Young-rags-to-mature-riches memoir by broker and motivational speaker Gardner.
Born and raised in the Milwaukee ghetto, the author pulled himself up from considerable disadvantage. He was fatherless, and his adored mother wasn’t always around; once, as a child, he spied her at a family funeral accompanied by a prison guard. When beautiful, evanescent Moms was there, Chris also had to deal with Freddie “I ain’t your goddamn daddy!” Triplett, one of the meanest stepfathers in recent literature. Chris did “the dozens” with the homies, boosted a bit and in the course of youthful adventure was raped. His heroes were Miles Davis, James Brown and Muhammad Ali. Meanwhile, at the behest of Moms, he developed a fondness for reading.
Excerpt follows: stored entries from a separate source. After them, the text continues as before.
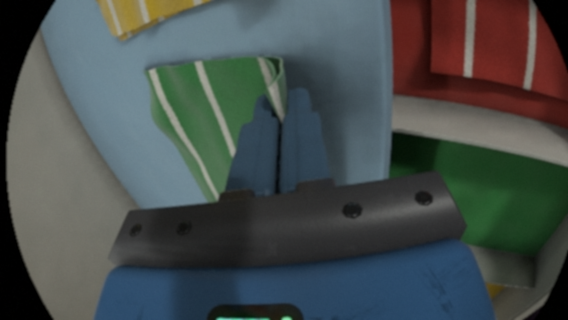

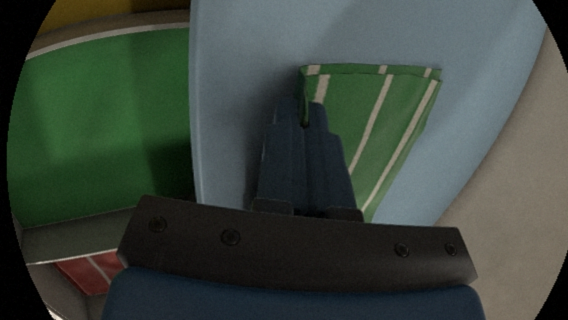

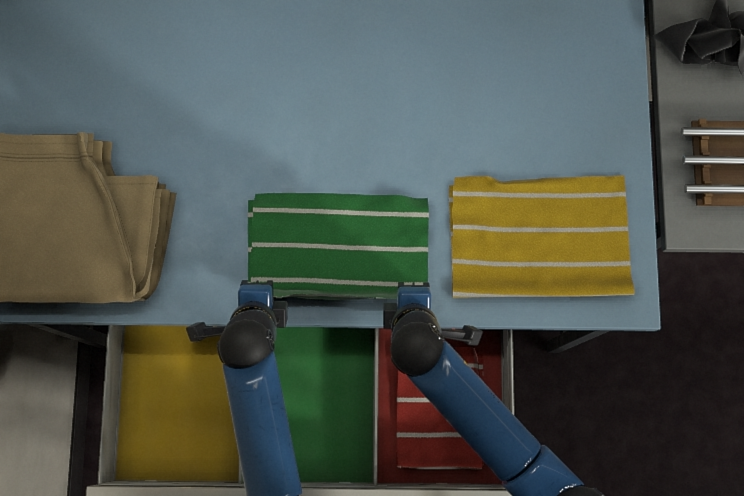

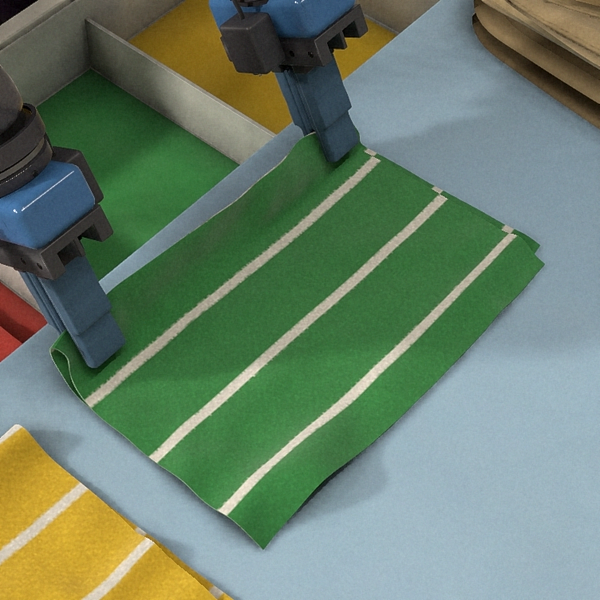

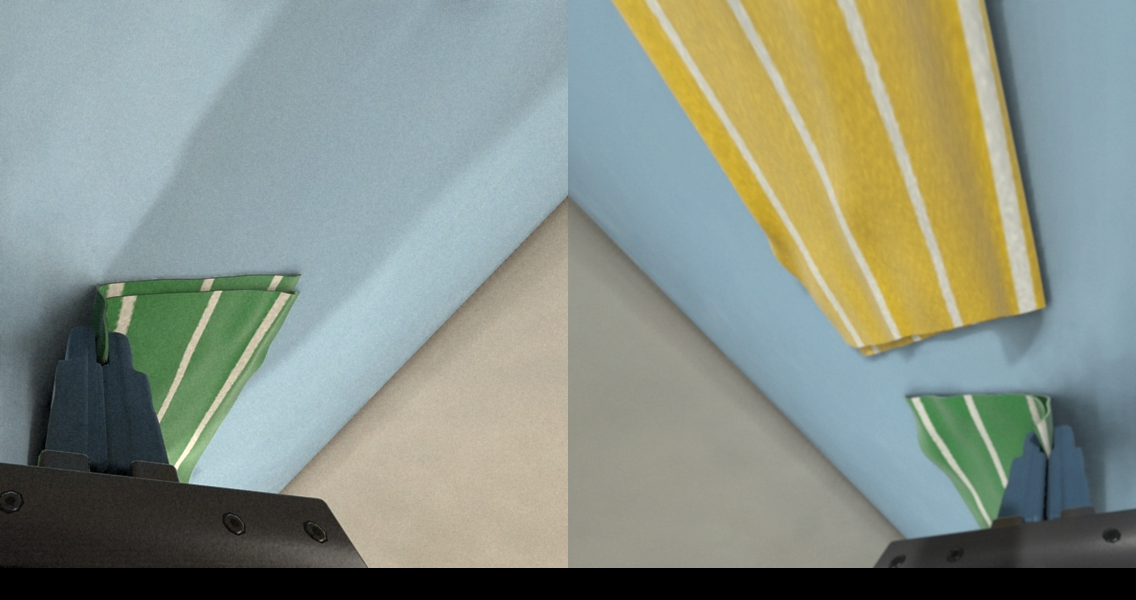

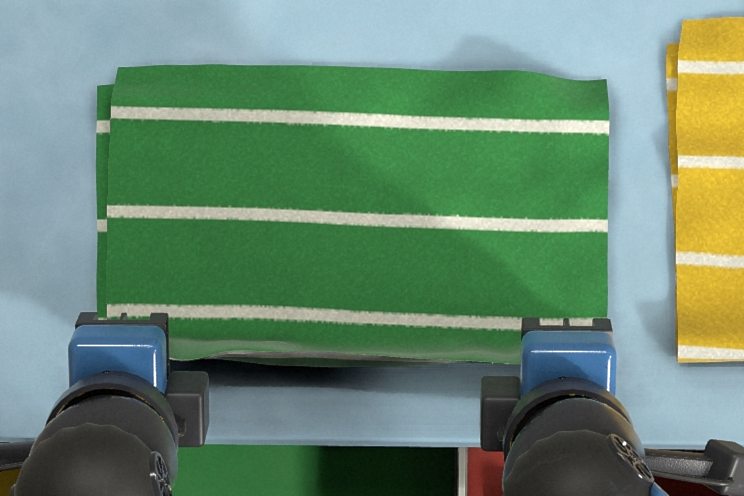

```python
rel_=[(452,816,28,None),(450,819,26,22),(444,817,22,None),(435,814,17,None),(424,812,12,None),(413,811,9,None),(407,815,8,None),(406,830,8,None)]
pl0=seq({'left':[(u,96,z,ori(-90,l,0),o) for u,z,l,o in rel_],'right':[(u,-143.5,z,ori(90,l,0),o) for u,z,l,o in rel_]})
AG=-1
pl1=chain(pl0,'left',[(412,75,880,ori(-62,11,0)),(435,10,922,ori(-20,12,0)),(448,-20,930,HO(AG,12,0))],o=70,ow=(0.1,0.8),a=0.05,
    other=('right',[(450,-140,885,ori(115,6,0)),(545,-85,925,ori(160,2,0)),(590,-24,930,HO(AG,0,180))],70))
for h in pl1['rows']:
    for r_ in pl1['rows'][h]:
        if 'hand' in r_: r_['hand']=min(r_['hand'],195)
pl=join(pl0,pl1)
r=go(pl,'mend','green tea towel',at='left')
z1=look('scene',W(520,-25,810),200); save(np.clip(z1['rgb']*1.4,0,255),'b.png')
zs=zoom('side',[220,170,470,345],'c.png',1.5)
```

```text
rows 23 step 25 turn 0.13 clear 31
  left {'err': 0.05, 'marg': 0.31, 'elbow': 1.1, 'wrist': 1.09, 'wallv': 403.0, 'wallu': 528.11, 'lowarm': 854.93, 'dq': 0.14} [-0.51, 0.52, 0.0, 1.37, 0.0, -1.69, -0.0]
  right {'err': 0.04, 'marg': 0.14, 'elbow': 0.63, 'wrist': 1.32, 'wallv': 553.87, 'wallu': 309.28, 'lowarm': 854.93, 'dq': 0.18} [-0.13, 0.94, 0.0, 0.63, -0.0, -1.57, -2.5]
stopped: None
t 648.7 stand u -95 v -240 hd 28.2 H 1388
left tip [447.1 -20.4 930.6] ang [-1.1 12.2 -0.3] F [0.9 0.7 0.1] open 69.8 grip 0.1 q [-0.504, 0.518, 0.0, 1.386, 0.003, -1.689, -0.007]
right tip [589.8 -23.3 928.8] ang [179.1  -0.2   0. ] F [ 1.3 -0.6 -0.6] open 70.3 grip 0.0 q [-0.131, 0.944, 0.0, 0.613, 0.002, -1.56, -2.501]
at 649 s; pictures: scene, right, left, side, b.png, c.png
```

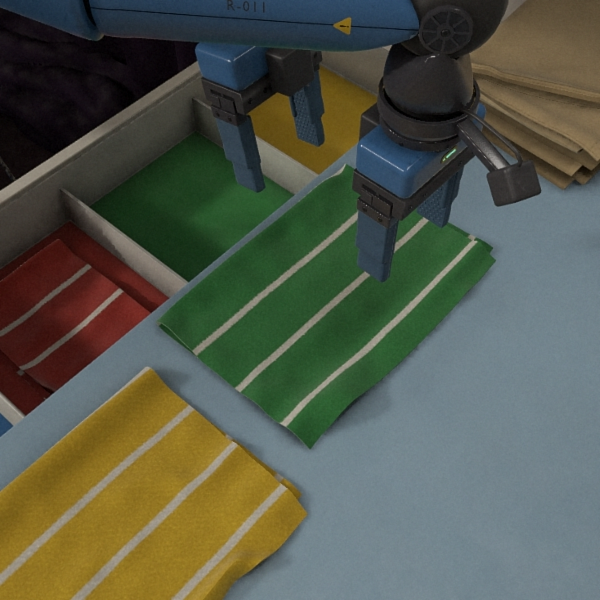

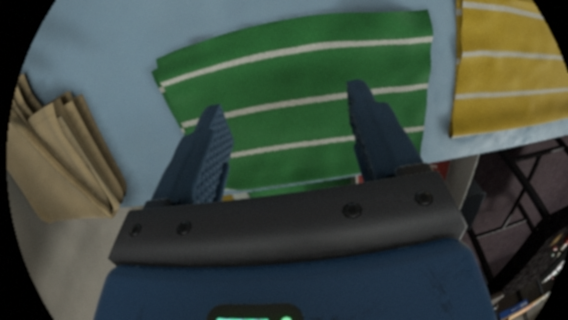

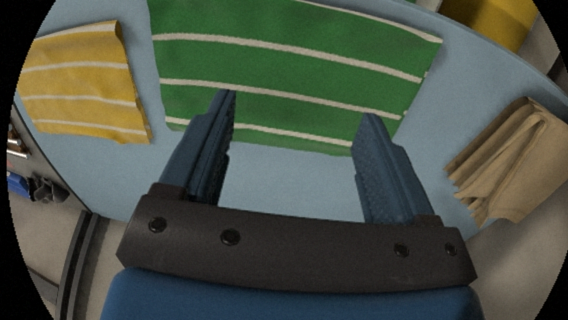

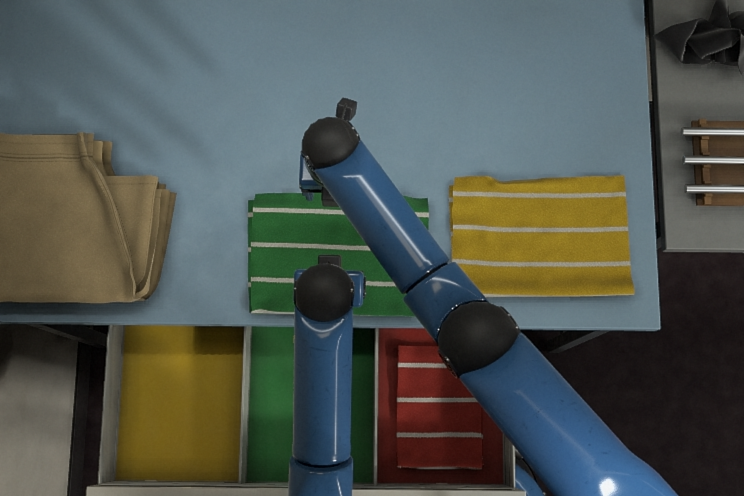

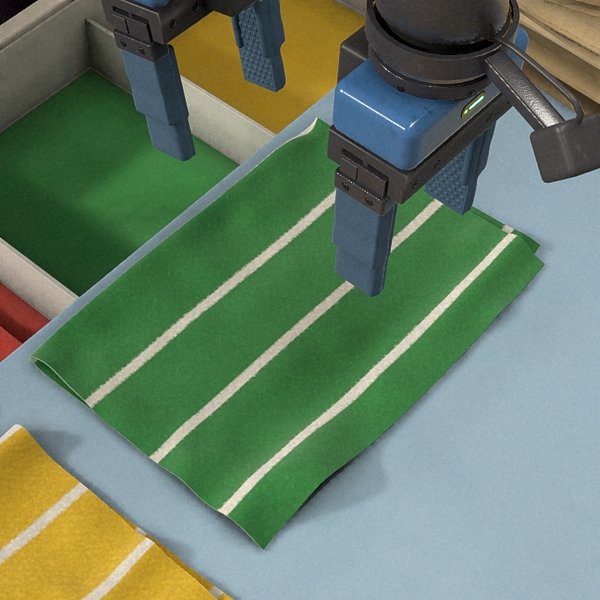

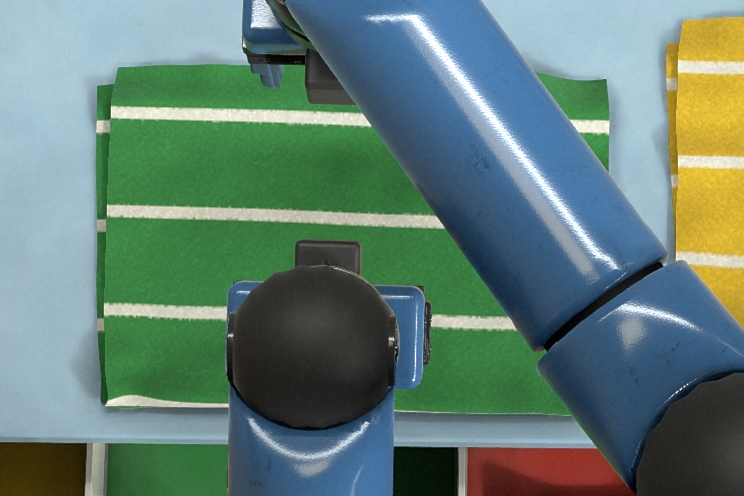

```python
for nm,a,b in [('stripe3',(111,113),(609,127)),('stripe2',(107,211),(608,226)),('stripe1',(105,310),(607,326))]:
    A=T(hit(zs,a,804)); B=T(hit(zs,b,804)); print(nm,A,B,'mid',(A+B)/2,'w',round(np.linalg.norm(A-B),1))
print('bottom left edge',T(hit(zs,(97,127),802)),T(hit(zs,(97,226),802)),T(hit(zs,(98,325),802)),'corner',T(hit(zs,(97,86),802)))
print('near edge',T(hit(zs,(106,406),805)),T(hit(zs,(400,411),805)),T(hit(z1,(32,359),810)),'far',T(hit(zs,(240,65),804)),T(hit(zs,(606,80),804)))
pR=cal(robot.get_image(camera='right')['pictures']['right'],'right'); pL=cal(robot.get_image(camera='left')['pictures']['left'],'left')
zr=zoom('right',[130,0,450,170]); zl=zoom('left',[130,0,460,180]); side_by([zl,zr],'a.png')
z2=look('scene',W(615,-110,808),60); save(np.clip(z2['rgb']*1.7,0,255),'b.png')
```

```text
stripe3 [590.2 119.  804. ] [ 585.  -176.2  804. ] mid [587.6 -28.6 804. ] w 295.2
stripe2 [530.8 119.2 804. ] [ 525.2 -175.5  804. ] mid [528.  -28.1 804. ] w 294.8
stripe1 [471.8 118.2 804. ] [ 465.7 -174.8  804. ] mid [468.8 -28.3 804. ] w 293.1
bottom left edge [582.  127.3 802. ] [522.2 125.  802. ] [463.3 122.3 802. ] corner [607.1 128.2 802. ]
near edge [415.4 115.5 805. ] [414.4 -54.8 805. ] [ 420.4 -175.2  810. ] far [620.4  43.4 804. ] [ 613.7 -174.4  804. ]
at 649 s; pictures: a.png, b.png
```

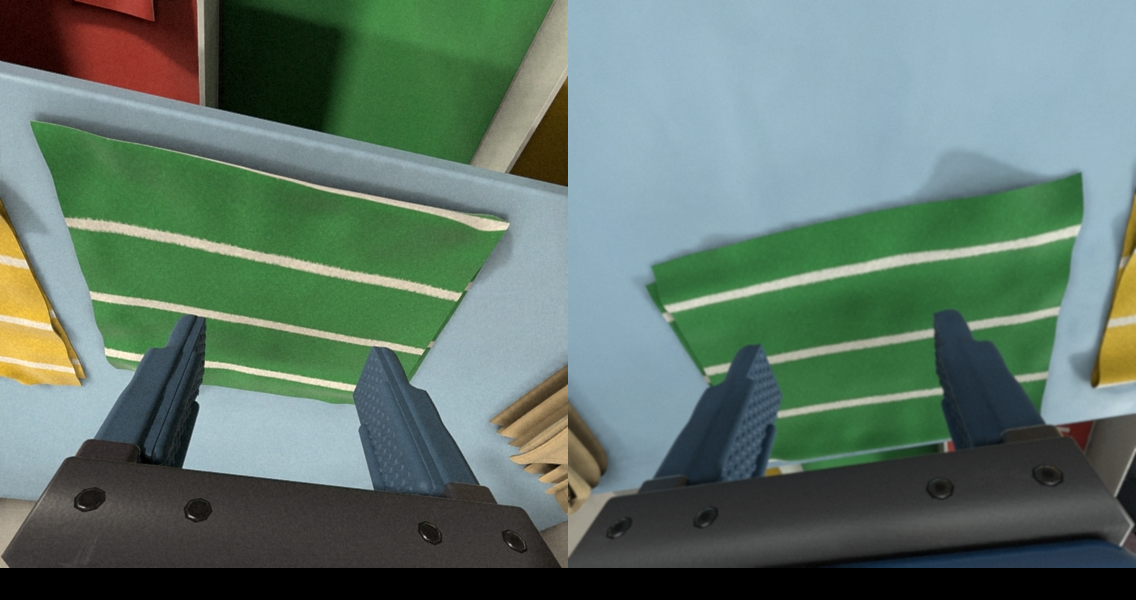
He joined the Navy and became a medic (preparing badass Marines for proctology), and a proficient lab technician. Moving up in San Francisco, married and then divorced, he sold medical supplies. He was recruited as a trainee at Dean Witter just around the time he became a homeless single father. All his belongings in a shopping cart, Gardner sometimes slept with his young son at the office (apparently undiscovered by the night cleaning crew). The two also frequently bedded down in a public restroom. After Gardner’s talents were finally appreciated by the firm of Bear Stearns, his American Dream became real. He got the cool duds, hot car and fine ladies so coveted from afar back in the day. He even had a meeting with Nelson Mandela. Through it all, he remained a prideful parent. His own no-daddy blues are gone now.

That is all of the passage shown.